When you have recent collections, ‘pay for delete’ is best bet

By Barry Paperno

Dear Speaking of Credit,
I’m trying to buy a house but my score is to low but I only need another 40 points to qualify for a FHA loan. That being said I have 3 accounts is collections that I plan on paying off next week. The most recent is June 2016 and the other 2 are 2013 and 2011. Unfortunately I don’t have any cc but I do have 2 car payments.

One collection agency has already said they’d delete upon payment, but I haven’t heard back from the other 2. If I can get all 3 deleted from my record what will that do to my score? Thank you. –Sylvia

Dear Sylvia,
Any impact to your score from deleting those collections will mostly be determined by the dates those collections were assigned to the collection agencies.

In trying to get the collections deleted, something to be aware of is that it doesn’t matter to your score how many collections there are. For collections, only the item with the most recent assign/open date will be impacting your score to any serious degree.

For this reason, getting the most recently assigned collection off of your credit reports should give you the most bang for your scoring buck. And unfortunately, most of the score models in use by lenders currently don’t give you any more points for having paid a collection, as long it remains on your credit report.
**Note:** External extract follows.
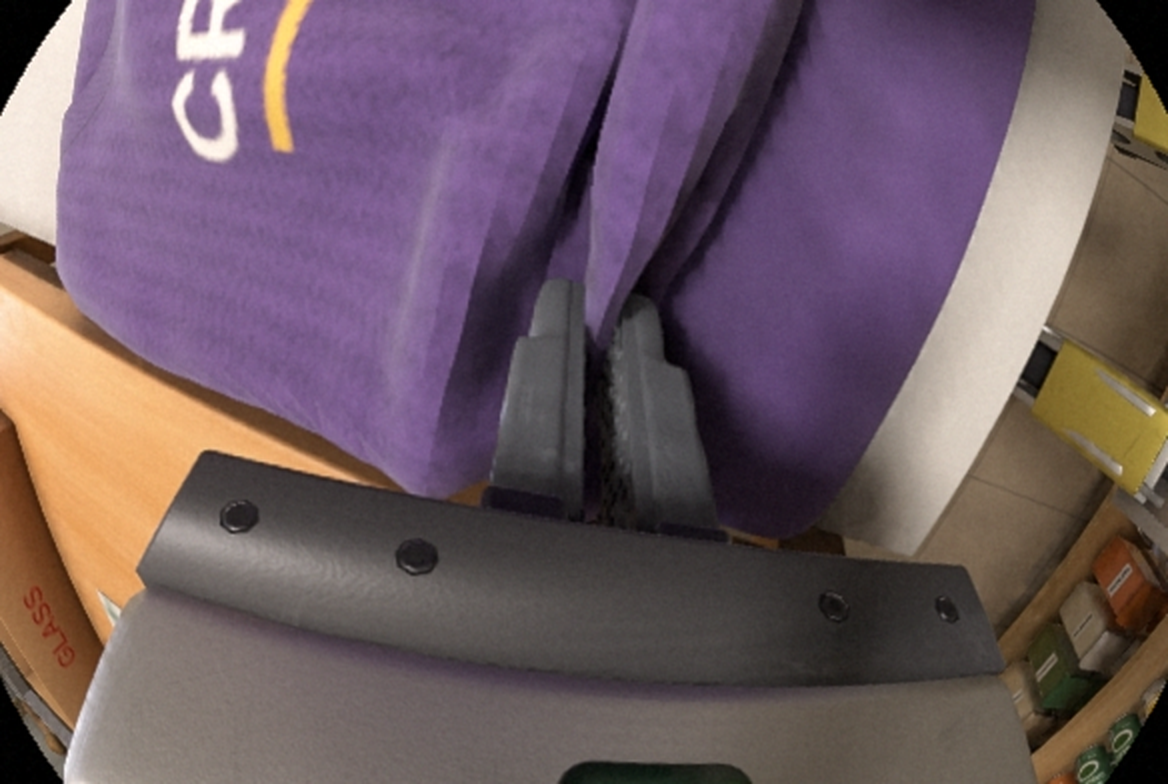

It will be all-important then to get that 2016 collection, as well as the other two, removed if at all possible. And there are never any guarantees a collection agency will remove a paid collection, so don’t be discouraged if it just isn’t possible. Unfortunately, even having the older two deleted won’t help your score in the short run as long as that recent one is still on there.

However, if you’re successful, there’s a good chance of quickly recouping those 40 points. So you’ve got a fine incentive to make a deal with those collection agencies!

If you’re not able to get all 3 collections removed by paying them you may have to work at raising your score some other way, though any other such score improvement isn’t likely to be as quick as having all three collections are gone entirely.

If, when all is said and done, you find yourself stuck with any of the collections for their approximately 7-year term, one way to help your score then might be to add at least one credit card with very low utilization — below 10 percent is best.  The score likes to see at least one open card account, so that’s one opportunity you have to gain some points — if not immediately, over the next year or so.

To add a credit card, you can either be named as an authorized user by a spouse, significant other, relative, or friend on their existing card, or apply for a secured credit card. Those collections are probably keeping your score from qualifying you for an unsecured card.

A couple of good things about being an authorized user — when compared to opening a new card of your own — is that 1) there’s no hard inquiry, and 2) you are likely to immediately inherit the entire history of the account (though maybe not at Discover). Or a secured card with low utilization will do everything for your score an unsecured card can.

Again, neither is a quick fix, but faster than just letting the passage of time do its thing.

Very importantly, if you’re trying to raise your score, leave your car loan balances alone, other than making the payments each month. Their balances are not hurting your credit score in any way you need to be concerned with.

I hope I’ve given you something to work with. Good luck!